Markman says his bad feeling about the shoot only grew worse when Munee told him some of the men were presenting HIV test results that had been photo-copied. “He told me [the producer] was going to get into trouble,” Markman recalls. “He should have been demanding originals. I wanted to walk off the set. I probably should have.”

The rash of positive test results has hit at a time when the industry is bigger than ever, generating close to $3 billion in annual revenues and employing thousands of people in and around Los Angeles, up to 400 of them performers. (Adult Video News estimates that last year 250 production companies released more than 8,000 new X-rated video titles.) It also comes at a time when porn is being creatively defined by the work of a handful of rogue directors such as Paul Little, a.k.a. Max Hardcore, and Rob Black, who produce some of the most hard-edged, bizarre and unpleasant sex scenes imaginable.
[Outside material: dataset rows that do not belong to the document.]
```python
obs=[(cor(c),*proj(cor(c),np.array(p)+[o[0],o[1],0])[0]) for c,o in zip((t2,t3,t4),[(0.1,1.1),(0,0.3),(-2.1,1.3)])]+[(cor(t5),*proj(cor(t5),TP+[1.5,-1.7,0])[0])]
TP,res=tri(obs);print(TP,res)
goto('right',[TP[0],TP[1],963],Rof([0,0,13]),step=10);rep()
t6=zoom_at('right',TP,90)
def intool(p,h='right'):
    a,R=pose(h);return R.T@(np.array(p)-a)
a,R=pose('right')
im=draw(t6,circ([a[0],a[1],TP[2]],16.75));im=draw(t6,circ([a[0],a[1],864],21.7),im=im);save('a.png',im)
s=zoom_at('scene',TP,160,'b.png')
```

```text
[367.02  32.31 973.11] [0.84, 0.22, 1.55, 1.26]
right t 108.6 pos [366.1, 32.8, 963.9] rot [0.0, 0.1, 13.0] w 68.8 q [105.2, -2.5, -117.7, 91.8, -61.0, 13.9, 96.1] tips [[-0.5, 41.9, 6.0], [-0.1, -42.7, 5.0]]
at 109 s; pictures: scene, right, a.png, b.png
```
Fluff Whores is an example of the plotless, budgetless and sexually heatless “one-day wonder” video phenomenon that overtook the skin industry in the late 1980s, an era when serious adult filmmakers were poached almost out of existence by wannabes armed with camcorders and a couple of grand to spend. No longer aspiring to arouse the consumer with lush, creatively explicit erotica, much of the porn produced today is shock-oriented, a freak show – there are videos that involve surgical tools, women taking on 50 or 100 or 300 men in “no holes barred” sequences. All that's missing is the carnival barker inviting one to “Step right up and get a closer look!”
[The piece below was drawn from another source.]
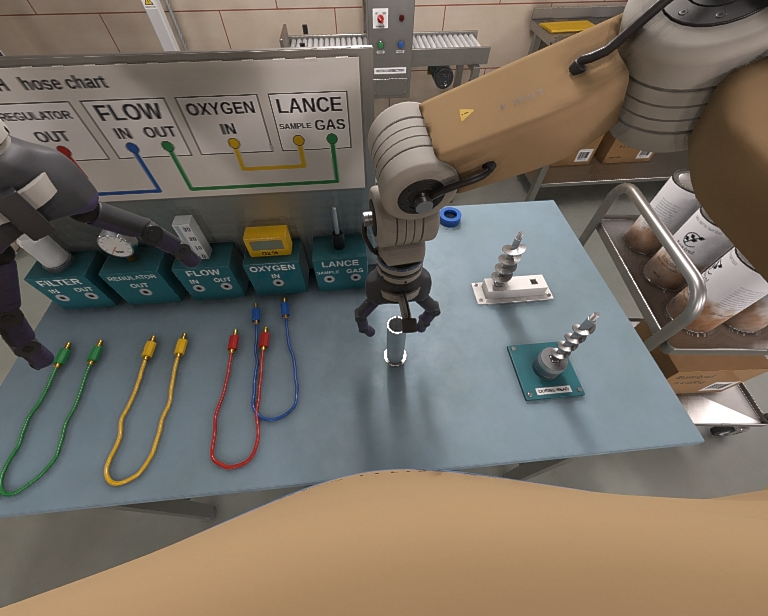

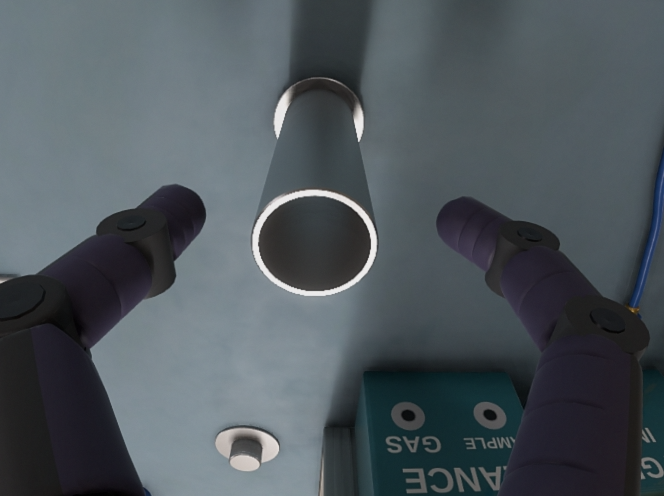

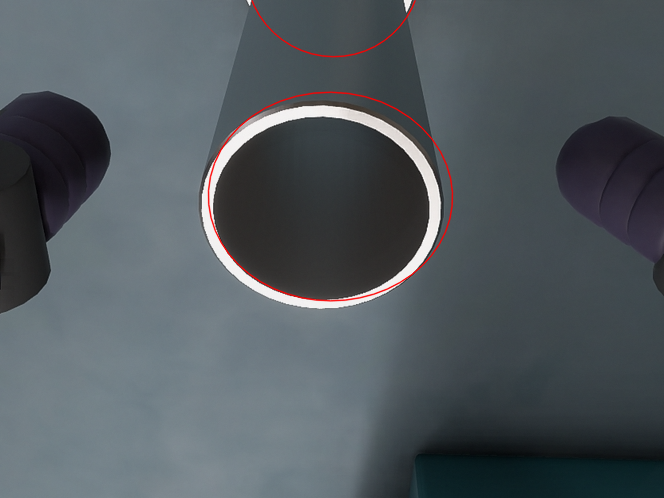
Against this mad backdrop comes the HIV outbreak, touching off a heated debate within the industry. Some directors are calling for mandatory condom use, others want it optional, and a few don't want condoms at all. Most straight performers would prefer to use condoms, as most gay performers already do, but up until now, most of the production companies have balked at letting the talent suit up before diving in.

“Watching people use condoms in porn is like watching the Raiders play touch football,” remarks one industry insider. “It's not what people want to see.”
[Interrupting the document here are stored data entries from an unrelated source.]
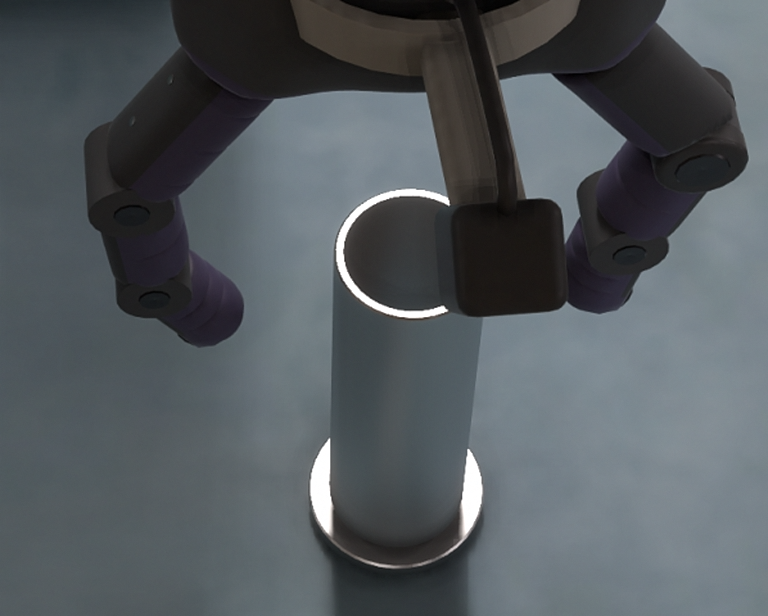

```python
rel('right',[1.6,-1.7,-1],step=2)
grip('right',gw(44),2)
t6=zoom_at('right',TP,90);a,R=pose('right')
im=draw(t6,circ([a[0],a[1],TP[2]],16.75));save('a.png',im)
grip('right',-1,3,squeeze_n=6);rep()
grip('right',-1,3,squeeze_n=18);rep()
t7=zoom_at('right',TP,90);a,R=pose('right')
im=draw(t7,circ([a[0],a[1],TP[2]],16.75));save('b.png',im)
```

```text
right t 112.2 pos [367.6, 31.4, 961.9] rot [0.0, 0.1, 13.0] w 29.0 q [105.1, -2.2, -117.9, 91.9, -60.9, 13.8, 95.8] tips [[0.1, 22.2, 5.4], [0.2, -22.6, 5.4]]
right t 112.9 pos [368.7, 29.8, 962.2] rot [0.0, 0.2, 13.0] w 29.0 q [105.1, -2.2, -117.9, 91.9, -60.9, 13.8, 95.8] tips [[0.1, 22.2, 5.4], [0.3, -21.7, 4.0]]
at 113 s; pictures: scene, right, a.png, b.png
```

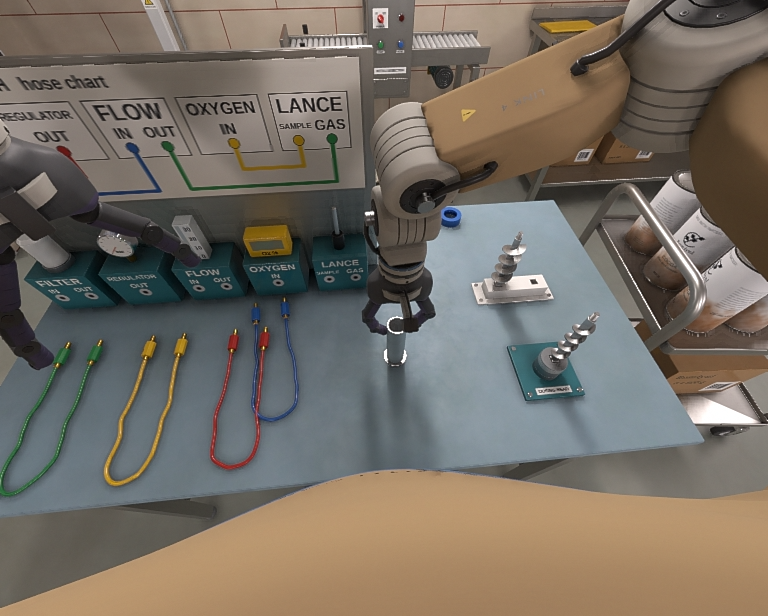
HIV has come remarkably late to the heterosexual porn industry. Aside from the legendary John Holmes, who was felled by pneumonia brought on by AIDS in 1988, and John “Buttman” Stagliano, who tested positive last year, there have until now been only a few scattered cases of confirmed infections.

Holmes' widow, Laurie, who performed in porn videos under the name Misty Dawn, says she saw the writing on the wall a long time ago, as her husband lay dying in his Sepulveda hospital bed. “I tried to warn everyone and they wouldn't listen,” she says. “They were trying to say AIDS wasn't in the industry, and I'm like, 'No, no, no!' They kept saying John contracted the virus outside of the industry, that he was a junkie and he was gay and all this stuff that simply wasn't true. They were just lies to protect the industry.”

The current crisis, which sparked an industry quarantine of dozens of L.A. performers, has strained an already tumultuous business. With each new positive test result, meetings are held between producers, directors and performers, where strategy is discussed and, more often than not, fingers are pointed. Everyone seems to be on the record in favor of “protecting the talent,” yet consensus on just how to accomplish that task in this small, tight-knit business has yet to be reached.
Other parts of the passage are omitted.